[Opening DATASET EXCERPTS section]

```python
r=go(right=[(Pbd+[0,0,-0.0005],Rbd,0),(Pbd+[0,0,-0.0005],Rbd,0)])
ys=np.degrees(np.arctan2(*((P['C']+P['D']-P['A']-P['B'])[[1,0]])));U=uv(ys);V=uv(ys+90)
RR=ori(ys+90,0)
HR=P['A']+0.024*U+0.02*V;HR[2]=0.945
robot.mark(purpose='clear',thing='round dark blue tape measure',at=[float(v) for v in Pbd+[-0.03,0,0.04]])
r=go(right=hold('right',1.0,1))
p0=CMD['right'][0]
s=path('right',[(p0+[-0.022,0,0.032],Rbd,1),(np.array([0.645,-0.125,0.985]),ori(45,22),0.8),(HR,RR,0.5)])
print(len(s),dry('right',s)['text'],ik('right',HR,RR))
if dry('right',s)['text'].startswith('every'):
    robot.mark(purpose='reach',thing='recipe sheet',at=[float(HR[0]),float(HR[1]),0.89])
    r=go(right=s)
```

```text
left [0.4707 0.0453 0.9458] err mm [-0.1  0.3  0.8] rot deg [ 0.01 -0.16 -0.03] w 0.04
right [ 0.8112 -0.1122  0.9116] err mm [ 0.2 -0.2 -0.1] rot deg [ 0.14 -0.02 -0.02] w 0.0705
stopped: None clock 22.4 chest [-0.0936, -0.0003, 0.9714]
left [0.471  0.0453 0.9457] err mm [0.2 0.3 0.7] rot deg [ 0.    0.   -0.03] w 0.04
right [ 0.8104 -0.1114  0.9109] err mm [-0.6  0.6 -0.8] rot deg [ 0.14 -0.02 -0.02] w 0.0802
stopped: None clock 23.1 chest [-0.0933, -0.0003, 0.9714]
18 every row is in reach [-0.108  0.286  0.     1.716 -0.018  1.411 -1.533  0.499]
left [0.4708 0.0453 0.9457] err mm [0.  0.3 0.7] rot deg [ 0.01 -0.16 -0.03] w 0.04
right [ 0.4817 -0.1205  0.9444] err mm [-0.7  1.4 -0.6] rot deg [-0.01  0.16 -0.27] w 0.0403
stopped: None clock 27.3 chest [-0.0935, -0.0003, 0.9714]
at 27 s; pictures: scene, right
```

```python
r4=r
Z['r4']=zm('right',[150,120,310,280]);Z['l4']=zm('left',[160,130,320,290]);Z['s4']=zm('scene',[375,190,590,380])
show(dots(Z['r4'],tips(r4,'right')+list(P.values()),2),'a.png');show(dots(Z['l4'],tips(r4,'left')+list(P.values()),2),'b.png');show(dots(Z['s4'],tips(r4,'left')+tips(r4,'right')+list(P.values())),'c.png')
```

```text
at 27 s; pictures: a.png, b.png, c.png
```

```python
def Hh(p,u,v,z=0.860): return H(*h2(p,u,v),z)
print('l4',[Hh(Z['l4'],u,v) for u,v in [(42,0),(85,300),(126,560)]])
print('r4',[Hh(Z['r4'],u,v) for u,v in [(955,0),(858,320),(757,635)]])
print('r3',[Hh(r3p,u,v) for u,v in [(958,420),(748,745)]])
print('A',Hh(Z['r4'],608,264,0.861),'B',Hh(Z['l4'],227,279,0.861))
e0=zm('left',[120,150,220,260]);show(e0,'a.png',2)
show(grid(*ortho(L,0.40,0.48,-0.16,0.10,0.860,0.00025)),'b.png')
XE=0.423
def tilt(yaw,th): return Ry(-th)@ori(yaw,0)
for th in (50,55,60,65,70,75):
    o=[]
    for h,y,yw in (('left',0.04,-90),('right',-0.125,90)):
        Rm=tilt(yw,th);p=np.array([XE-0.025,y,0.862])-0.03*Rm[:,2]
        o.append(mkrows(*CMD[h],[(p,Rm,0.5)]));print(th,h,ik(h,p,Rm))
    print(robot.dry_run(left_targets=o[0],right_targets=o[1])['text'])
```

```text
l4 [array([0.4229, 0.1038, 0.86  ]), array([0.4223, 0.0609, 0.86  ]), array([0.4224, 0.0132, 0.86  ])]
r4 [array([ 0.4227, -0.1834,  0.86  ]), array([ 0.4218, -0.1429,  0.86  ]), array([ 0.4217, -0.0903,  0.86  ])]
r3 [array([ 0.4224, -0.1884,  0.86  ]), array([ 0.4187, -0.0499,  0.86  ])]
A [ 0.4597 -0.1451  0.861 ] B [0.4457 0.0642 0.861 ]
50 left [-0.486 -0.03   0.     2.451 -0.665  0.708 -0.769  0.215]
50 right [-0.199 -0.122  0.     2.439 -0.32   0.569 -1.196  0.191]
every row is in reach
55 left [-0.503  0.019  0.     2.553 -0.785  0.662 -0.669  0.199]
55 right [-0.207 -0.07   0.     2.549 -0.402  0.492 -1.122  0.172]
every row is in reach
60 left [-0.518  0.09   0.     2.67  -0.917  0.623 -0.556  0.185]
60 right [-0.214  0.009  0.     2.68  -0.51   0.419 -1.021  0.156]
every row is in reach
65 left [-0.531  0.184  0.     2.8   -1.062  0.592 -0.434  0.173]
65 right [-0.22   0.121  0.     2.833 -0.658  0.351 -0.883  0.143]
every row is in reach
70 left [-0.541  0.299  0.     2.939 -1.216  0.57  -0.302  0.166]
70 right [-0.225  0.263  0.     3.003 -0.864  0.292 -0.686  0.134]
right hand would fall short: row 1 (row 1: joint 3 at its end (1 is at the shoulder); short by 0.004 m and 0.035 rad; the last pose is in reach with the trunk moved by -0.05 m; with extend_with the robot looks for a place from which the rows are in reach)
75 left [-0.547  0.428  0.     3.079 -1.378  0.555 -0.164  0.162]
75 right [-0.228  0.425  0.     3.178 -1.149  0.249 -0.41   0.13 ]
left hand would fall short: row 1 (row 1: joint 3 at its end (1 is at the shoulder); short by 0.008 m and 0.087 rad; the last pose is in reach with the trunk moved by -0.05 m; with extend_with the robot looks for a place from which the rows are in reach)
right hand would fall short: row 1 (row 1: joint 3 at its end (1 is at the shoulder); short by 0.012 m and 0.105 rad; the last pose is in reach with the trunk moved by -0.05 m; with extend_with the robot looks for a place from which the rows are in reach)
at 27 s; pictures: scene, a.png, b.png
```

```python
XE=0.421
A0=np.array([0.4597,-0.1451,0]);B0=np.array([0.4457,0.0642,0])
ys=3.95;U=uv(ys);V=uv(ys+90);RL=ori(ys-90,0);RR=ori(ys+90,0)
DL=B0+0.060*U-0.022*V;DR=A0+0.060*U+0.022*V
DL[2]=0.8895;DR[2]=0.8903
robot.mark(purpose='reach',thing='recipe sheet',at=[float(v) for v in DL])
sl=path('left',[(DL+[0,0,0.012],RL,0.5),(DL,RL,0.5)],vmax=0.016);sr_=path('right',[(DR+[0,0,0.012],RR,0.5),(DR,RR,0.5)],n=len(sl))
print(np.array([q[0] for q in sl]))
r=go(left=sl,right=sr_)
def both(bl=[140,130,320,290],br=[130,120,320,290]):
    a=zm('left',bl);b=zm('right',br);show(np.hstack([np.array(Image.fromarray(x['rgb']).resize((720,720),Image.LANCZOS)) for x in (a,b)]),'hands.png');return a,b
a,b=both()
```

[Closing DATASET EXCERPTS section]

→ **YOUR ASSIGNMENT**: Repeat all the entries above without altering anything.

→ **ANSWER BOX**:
```python
r=go(right=[(Pbd+[0,0,-0.0005],Rbd,0),(Pbd+[0,0,-0.0005],Rbd,0)])
ys=np.degrees(np.arctan2(*((P['C']+P['D']-P['A']-P['B'])[[1,0]])));U=uv(ys);V=uv(ys+90)
RR=ori(ys+90,0)
HR=P['A']+0.024*U+0.02*V;HR[2]=0.945
robot.mark(purpose='clear',thing='round dark blue tape measure',at=[float(v) for v in Pbd+[-0.03,0,0.04]])
r=go(right=hold('right',1.0,1))
p0=CMD['right'][0]
s=path('right',[(p0+[-0.022,0,0.032],Rbd,1),(np.array([0.645,-0.125,0.985]),ori(45,22),0.8),(HR,RR,0.5)])
print(len(s),dry('right',s)['text'],ik('right',HR,RR))
if dry('right',s)['text'].startswith('every'):
    robot.mark(purpose='reach',thing='recipe sheet',at=[float(HR[0]),float(HR[1]),0.89])
    r=go(right=s)
```

```text
left [0.4707 0.0453 0.9458] err mm [-0.1  0.3  0.8] rot deg [ 0.01 -0.16 -0.03] w 0.04
right [ 0.8112 -0.1122  0.9116] err mm [ 0.2 -0.2 -0.1] rot deg [ 0.14 -0.02 -0.02] w 0.0705
stopped: None clock 22.4 chest [-0.0936, -0.0003, 0.9714]
left [0.471  0.0453 0.9457] err mm [0.2 0.3 0.7] rot deg [ 0.    0.   -0.03] w 0.04
right [ 0.8104 -0.1114  0.9109] err mm [-0.6  0.6 -0.8] rot deg [ 0.14 -0.02 -0.02] w 0.0802
stopped: None clock 23.1 chest [-0.0933, -0.0003, 0.9714]
18 every row is in reach [-0.108  0.286  0.     1.716 -0.018  1.411 -1.533  0.499]
left [0.4708 0.0453 0.9457] err mm [0.  0.3 0.7] rot deg [ 0.01 -0.16 -0.03] w 0.04
right [ 0.4817 -0.1205  0.9444] err mm [-0.7  1.4 -0.6] rot deg [-0.01  0.16 -0.27] w 0.0403
stopped: None clock 27.3 chest [-0.0935, -0.0003, 0.9714]
at 27 s; pictures: scene, right
```

```python
r4=r
Z['r4']=zm('right',[150,120,310,280]);Z['l4']=zm('left',[160,130,320,290]);Z['s4']=zm('scene',[375,190,590,380])
show(dots(Z['r4'],tips(r4,'right')+list(P.values()),2),'a.png');show(dots(Z['l4'],tips(r4,'left')+list(P.values()),2),'b.png');show(dots(Z['s4'],tips(r4,'left')+tips(r4,'right')+list(P.values())),'c.png')
```

```text
at 27 s; pictures: a.png, b.png, c.png
```

```python
def Hh(p,u,v,z=0.860): return H(*h2(p,u,v),z)
print('l4',[Hh(Z['l4'],u,v) for u,v in [(42,0),(85,300),(126,560)]])
print('r4',[Hh(Z['r4'],u,v) for u,v in [(955,0),(858,320),(757,635)]])
print('r3',[Hh(r3p,u,v) for u,v in [(958,420),(748,745)]])
print('A',Hh(Z['r4'],608,264,0.861),'B',Hh(Z['l4'],227,279,0.861))
e0=zm('left',[120,150,220,260]);show(e0,'a.png',2)
show(grid(*ortho(L,0.40,0.48,-0.16,0.10,0.860,0.00025)),'b.png')
XE=0.423
def tilt(yaw,th): return Ry(-th)@ori(yaw,0)
for th in (50,55,60,65,70,75):
    o=[]
    for h,y,yw in (('left',0.04,-90),('right',-0.125,90)):
        Rm=tilt(yw,th);p=np.array([XE-0.025,y,0.862])-0.03*Rm[:,2]
        o.append(mkrows(*CMD[h],[(p,Rm,0.5)]));print(th,h,ik(h,p,Rm))
    print(robot.dry_run(left_targets=o[0],right_targets=o[1])['text'])
```

```text
l4 [array([0.4229, 0.1038, 0.86  ]), array([0.4223, 0.0609, 0.86  ]), array([0.4224, 0.0132, 0.86  ])]
r4 [array([ 0.4227, -0.1834,  0.86  ]), array([ 0.4218, -0.1429,  0.86  ]), array([ 0.4217, -0.0903,  0.86  ])]
r3 [array([ 0.4224, -0.1884,  0.86  ]), array([ 0.4187, -0.0499,  0.86  ])]
A [ 0.4597 -0.1451  0.861 ] B [0.4457 0.0642 0.861 ]
50 left [-0.486 -0.03   0.     2.451 -0.665  0.708 -0.769  0.215]
50 right [-0.199 -0.122  0.     2.439 -0.32   0.569 -1.196  0.191]
every row is in reach
55 left [-0.503  0.019  0.     2.553 -0.785  0.662 -0.669  0.199]
55 right [-0.207 -0.07   0.     2.549 -0.402  0.492 -1.122  0.172]
every row is in reach
60 left [-0.518  0.09   0.     2.67  -0.917  0.623 -0.556  0.185]
60 right [-0.214  0.009  0.     2.68  -0.51   0.419 -1.021  0.156]
every row is in reach
65 left [-0.531  0.184  0.     2.8   -1.062  0.592 -0.434  0.173]
65 right [-0.22   0.121  0.     2.833 -0.658  0.351 -0.883  0.143]
every row is in reach
70 left [-0.541  0.299  0.     2.939 -1.216  0.57  -0.302  0.166]
70 right [-0.225  0.263  0.     3.003 -0.864  0.292 -0.686  0.134]
right hand would fall short: row 1 (row 1: joint 3 at its end (1 is at the shoulder); short by 0.004 m and 0.035 rad; the last pose is in reach with the trunk moved by -0.05 m; with extend_with the robot looks for a place from which the rows are in reach)
75 left [-0.547  0.428  0.     3.079 -1.378  0.555 -0.164  0.162]
75 right [-0.228  0.425  0.     3.178 -1.149  0.249 -0.41   0.13 ]
left hand would fall short: row 1 (row 1: joint 3 at its end (1 is at the shoulder); short by 0.008 m and 0.087 rad; the last pose is in reach with the trunk moved by -0.05 m; with extend_with the robot looks for a place from which the rows are in reach)
right hand would fall short: row 1 (row 1: joint 3 at its end (1 is at the shoulder); short by 0.012 m and 0.105 rad; the last pose is in reach with the trunk moved by -0.05 m; with extend_with the robot looks for a place from which the rows are in reach)
at 27 s; pictures: scene, a.png, b.png
```

```python
XE=0.421
A0=np.array([0.4597,-0.1451,0]);B0=np.array([0.4457,0.0642,0])
ys=3.95;U=uv(ys);V=uv(ys+90);RL=ori(ys-90,0);RR=ori(ys+90,0)
DL=B0+0.060*U-0.022*V;DR=A0+0.060*U+0.022*V
DL[2]=0.8895;DR[2]=0.8903
robot.mark(purpose='reach',thing='recipe sheet',at=[float(v) for v in DL])
sl=path('left',[(DL+[0,0,0.012],RL,0.5),(DL,RL,0.5)],vmax=0.016);sr_=path('right',[(DR+[0,0,0.012],RR,0.5),(DR,RR,0.5)],n=len(sl))
print(np.array([q[0] for q in sl]))
r=go(left=sl,right=sr_)
def both(bl=[140,130,320,290],br=[130,120,320,290]):
    a=zm('left',bl);b=zm('right',br);show(np.hstack([np.array(Image.fromarray(x['rgb']).resize((720,720),Image.LANCZOS)) for x in (a,b)]),'hands.png');return a,b
a,b=both()
```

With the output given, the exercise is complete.